What Becoming a Man Showed Me About a World Designed for Men

Every day, I was rewarded for behavior that I was previously punished for

Thomas Page McBee
Forge
Published in
5 min readAug 31, 2020
Book jacket for Amateur: A True Story About What Makes a Man by Thomas Page McBee

This story is part of The New Self-Help: 21 Books for a Better You in the 21st Century.

When I first began injecting testosterone, I clocked the changes primarily in aesthetic terms: the T-shirt that now fit me, the graceful curl of biceps, the glorious sprinkle of a beard. I loved being a man; I loved having a body.

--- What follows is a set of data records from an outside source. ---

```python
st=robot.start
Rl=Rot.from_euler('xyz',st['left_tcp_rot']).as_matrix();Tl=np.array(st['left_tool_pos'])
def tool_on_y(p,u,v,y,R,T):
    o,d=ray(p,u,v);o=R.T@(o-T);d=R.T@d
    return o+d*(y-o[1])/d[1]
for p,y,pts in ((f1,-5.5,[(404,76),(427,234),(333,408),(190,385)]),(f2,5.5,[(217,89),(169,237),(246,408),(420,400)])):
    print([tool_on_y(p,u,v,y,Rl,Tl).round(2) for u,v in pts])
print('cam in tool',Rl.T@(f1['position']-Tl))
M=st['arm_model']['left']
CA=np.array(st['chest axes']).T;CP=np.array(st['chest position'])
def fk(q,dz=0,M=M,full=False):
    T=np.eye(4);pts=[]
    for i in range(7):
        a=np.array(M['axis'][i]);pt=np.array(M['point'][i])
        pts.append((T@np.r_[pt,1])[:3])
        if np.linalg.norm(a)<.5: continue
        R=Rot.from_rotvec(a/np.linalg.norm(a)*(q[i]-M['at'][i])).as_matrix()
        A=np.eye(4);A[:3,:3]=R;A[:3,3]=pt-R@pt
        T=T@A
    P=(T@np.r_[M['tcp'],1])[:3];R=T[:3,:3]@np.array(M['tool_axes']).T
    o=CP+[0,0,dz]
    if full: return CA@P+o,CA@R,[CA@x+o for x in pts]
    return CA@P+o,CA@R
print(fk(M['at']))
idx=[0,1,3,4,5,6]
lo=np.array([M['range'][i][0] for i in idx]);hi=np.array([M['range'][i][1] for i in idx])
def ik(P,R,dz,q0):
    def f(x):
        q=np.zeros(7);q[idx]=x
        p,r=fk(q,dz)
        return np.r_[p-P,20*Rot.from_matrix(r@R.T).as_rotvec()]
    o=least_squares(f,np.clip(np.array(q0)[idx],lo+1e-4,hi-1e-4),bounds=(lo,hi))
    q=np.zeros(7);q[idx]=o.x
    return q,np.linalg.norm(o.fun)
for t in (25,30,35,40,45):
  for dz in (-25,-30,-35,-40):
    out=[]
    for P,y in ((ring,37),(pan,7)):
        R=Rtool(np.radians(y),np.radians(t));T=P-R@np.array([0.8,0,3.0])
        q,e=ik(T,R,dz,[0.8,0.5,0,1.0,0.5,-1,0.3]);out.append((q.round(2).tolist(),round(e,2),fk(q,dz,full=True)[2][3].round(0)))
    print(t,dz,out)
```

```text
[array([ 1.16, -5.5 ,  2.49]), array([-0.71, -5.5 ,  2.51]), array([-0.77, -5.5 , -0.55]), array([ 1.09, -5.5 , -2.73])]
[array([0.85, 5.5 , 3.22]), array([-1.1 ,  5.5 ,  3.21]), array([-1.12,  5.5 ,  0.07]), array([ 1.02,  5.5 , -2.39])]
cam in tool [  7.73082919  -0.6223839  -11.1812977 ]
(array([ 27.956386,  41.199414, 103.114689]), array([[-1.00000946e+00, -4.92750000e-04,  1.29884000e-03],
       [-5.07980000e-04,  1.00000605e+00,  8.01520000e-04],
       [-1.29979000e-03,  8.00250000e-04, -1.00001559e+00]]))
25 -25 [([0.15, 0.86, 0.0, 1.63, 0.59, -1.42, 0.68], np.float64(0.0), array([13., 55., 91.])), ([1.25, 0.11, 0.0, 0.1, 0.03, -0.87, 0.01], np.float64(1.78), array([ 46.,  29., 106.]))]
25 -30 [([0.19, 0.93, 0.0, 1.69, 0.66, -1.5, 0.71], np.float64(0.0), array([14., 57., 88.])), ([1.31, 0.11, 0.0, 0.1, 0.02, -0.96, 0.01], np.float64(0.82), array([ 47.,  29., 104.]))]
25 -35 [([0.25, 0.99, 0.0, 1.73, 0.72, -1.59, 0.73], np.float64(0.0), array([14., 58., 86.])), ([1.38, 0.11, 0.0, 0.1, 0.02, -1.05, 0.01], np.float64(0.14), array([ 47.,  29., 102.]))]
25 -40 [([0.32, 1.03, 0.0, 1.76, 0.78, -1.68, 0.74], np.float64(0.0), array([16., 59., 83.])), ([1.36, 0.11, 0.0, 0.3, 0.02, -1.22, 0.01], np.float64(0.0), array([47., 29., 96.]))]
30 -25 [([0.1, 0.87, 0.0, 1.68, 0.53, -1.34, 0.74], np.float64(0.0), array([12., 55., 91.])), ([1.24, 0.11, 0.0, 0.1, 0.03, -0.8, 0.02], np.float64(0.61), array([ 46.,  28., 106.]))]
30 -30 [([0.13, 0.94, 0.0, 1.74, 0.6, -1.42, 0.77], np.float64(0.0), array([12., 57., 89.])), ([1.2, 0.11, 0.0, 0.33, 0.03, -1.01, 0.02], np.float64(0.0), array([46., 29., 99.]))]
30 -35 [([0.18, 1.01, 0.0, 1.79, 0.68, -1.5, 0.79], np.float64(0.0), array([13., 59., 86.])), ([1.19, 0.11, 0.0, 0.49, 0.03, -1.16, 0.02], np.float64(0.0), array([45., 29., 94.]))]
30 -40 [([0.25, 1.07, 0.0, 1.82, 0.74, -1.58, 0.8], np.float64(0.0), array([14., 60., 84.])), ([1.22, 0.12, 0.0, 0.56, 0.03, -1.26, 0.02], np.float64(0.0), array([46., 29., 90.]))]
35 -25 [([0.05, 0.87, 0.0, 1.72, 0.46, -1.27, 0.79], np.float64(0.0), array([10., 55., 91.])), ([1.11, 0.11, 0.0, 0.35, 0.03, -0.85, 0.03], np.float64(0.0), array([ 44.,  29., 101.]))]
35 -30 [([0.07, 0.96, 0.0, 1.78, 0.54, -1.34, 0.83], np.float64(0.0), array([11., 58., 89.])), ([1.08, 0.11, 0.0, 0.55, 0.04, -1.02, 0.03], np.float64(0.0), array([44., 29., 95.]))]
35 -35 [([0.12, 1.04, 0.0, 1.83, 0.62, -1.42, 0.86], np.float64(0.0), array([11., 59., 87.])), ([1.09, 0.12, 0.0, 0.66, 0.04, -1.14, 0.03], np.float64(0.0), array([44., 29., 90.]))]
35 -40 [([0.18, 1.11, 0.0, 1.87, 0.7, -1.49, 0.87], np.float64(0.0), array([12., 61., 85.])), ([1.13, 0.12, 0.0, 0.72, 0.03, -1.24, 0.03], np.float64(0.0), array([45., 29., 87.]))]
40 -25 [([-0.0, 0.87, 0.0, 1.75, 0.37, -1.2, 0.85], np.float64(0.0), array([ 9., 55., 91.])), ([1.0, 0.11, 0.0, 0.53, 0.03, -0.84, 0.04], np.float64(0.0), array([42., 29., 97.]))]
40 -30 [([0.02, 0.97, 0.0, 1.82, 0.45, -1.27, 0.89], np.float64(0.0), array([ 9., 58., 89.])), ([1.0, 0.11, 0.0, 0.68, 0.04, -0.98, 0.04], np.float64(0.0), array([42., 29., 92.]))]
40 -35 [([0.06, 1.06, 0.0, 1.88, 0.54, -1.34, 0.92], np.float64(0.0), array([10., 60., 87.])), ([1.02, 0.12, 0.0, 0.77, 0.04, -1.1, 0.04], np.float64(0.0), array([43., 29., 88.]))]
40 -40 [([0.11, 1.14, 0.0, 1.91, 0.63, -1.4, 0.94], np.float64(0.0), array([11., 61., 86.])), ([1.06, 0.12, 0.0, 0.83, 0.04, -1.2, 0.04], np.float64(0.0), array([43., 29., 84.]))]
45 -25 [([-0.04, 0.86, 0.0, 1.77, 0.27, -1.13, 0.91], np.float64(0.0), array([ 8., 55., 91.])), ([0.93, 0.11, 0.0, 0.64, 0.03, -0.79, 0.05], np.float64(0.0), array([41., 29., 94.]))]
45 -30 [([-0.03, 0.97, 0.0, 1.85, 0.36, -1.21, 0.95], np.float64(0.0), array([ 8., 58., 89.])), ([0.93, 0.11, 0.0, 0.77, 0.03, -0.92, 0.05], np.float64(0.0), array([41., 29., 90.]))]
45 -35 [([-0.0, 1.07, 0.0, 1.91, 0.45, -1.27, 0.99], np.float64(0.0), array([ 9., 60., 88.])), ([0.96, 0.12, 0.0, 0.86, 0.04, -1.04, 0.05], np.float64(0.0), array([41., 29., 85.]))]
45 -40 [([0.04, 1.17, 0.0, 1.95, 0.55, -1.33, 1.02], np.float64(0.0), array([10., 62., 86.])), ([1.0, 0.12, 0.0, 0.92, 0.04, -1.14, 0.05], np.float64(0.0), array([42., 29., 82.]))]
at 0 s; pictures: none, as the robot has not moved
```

Those first few years of testosterone injections coincided with a period of anxious headlines about men in economic turmoil. Post-recession, surges in suicides, drug addiction, and even beards were all blamed on a broader insecurity about the massive loss of jobs and the shake-up of male-led households after the crash. It was dubbed a global “masculinity crisis,” its hallmark behaviors deemed “toxic.” It was, according to a 2010 cover story in The Atlantic, “the end of men.”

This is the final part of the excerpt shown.